Aguanté su mirada como tan bien había aprendido de mi padre, y dije lo más estúpido que podía haber dicho: la verdad.
—Mi fe era para vos y vuestro marido. Era a vosotros a quienes yo adoraba, no a Atón, al que rezaba sólo por extensión, porque vosotros sois él, y no al revés. Si los antiguos dioses no reaccionaron furiosos a su descrédito, ni Atón reaccionó a su abandono, para mí no hay más dios que las personas que me dieron su amor. —Lo dije con una furia serena y fría, lo que encendió más al Faraón.
—¡Fuiste un criado, lo eres y lo seguirás siendo, por más gracias que te hayan sido dadas! Tu vida fácil te ha hecho olvidarlo. ¡Ve con tu padre! El polvo del desierto y la vida marcial te ayudarán a recordar quién eres.
Inconsciente de mí, seguí dejando fluir mi furia:
—Yo nunca he dudado de lo que soy, ni en lo que creo. No tengo problemas de conciencia.
—¡Fuera!
¡Cuántas veces me reprocharía no haberla abrazado, en vez de parecerme a Tut en el orgullo mal entendido! La miré con acritud durante unos segundos. Llegué a pensar que se escudaba en las lágrimas para no sostener mi mirada. Intenté pensar en algo positivo, pero sólo imágenes inoportunas acudieron a rebosar mi alma, imágenes de soledad, de latigazos, de un bastón lanzado sobre mi cabeza, de un niño cuya identidad había sido ocultada, de Tut abofeteándome… Incluso pensé que tal vez se había enterado de la escena de la tarde anterior entre su hija y Tut.
Di media vuelta y salí, estirado como el viejo Ay.
* * *
Partí al día siguiente, sin despedirme de nadie, con mis pertenencias legítimas: mi taparrabos, mi túnica de basto lino y mi estera. No quise saber si el resto de mis valiosas pertenencias me había sido desposeído, aunque probablemente fuese así. Sólo conservé mi salario, que legalmente era mío, y que cambié en el primer mercado que encontré en pequeñas unidades de cambio, pequeños amuletos fácilmente portables y de valor, con lo que pagué un pasaje en el primer barco que encontré hacia Menfis.

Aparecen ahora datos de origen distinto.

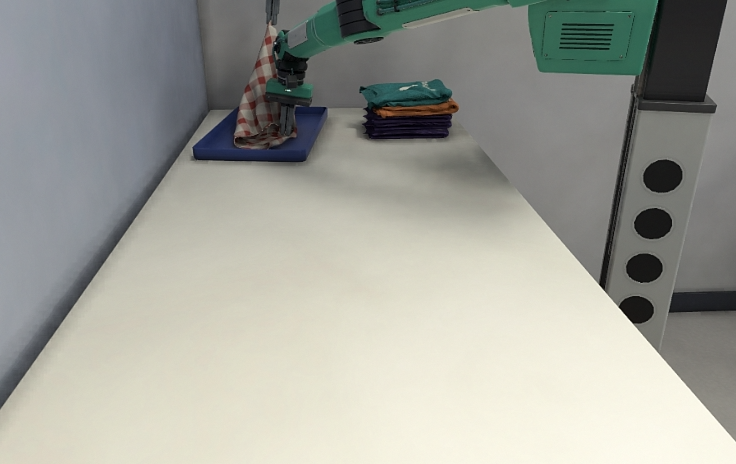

Ni siquiera tuve el valor de despedirme de mis amigos, mucho menos de Tut, aunque sospechaba que no me echaba de menos en su relación con la ambiciosa Ankhesep. Al recordarla recé una oración de protección, pues en su búsqueda de poder y su ignorancia, se estaba metiendo en las fauces de un león que la devoraría sin remedio.
Dejé la ciudad entre lágrimas de frustración por mi propia estupidez. Había fallado como sirviente y como amigo, y mi castigo era una nadería comparado con la ausencia de su belleza, su mirada cariñosa y su perfume embriagador.

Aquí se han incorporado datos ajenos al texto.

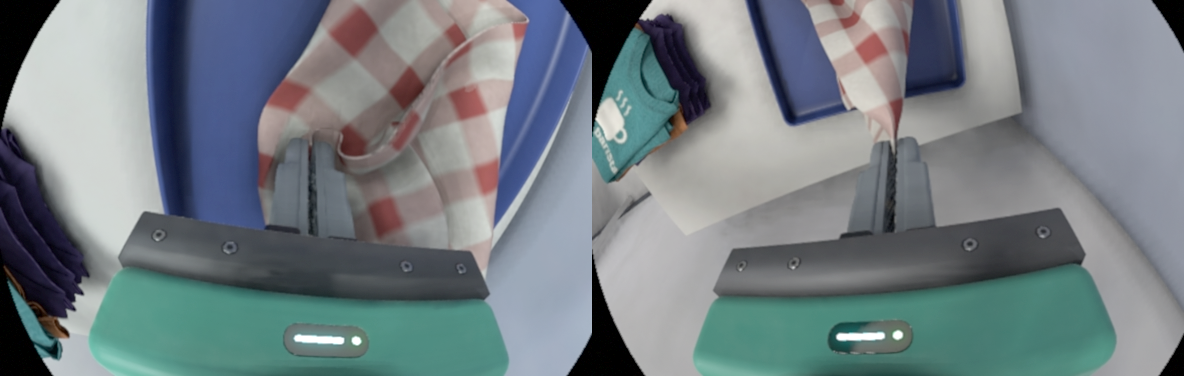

Pasé por las estelas, a las que dediqué una última oración a Atón para que me perdonara, y cuando las perdí de vista me sentí realmente desprotegido y falto de la energía vital de días atrás, y me pregunté si mi error había sido tan grande como para haber abandonado a un dios verdadero.

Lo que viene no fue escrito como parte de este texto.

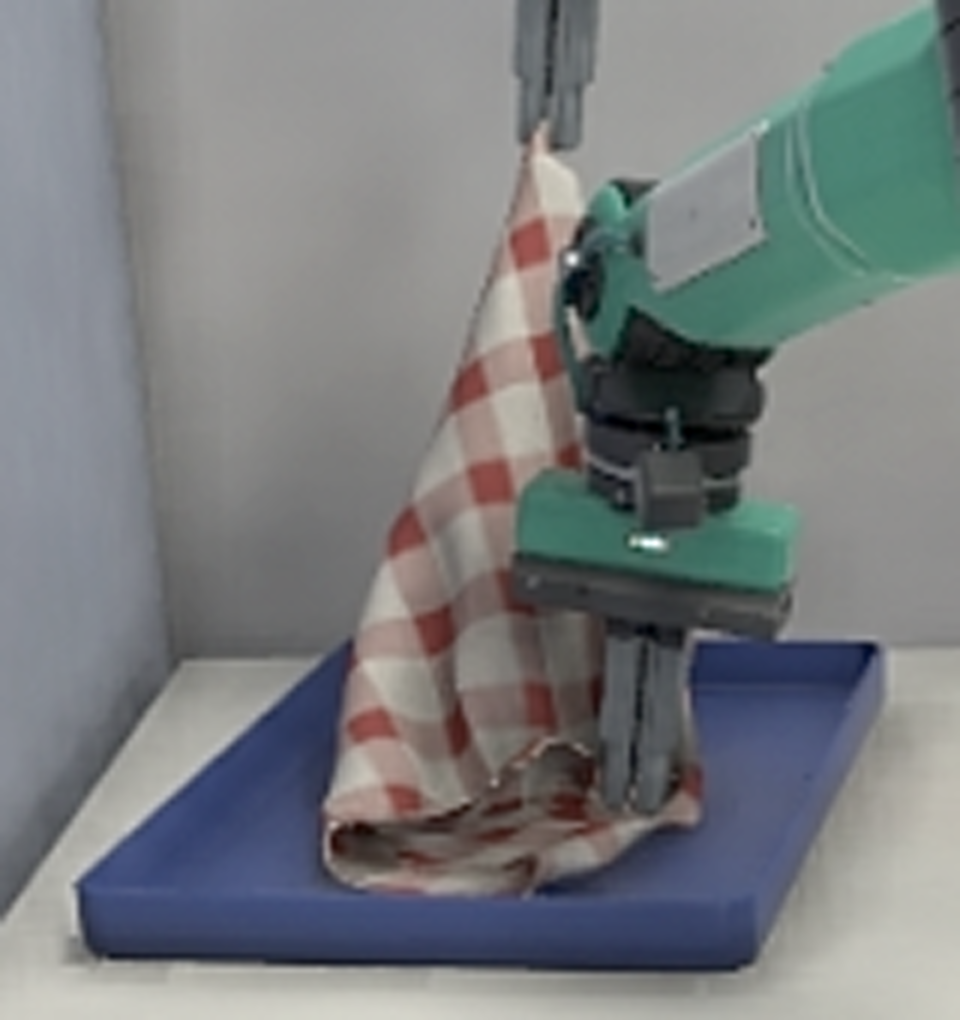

Pero a veces el orgullo es más fuerte que cualquier razonamiento, por extraordinario y divino que sea, y además sentía que quería descubrir aquella otra vida tan diferente de la del sirviente, y que según la Reina me haría volver implorando su perdón y la vuelta al indignante estatus del sirviente sin valor alguno, y por otro lado, también quería demostrarle a mi orgulloso y altanero padre que no iba a desmerecer como soldado, pues aunque pronunciadas por Nefertiti, inmediatamente pensé que esas palabras no eran suyas, sino del general Horemheb en algún momento, por lo que me parecieron dos veces mordientes, puesto que dos personas tan importantes las habían dicho, y a ambos debía callar y callaría, pues el cariño no era una obligación del sirviente ni del hijo.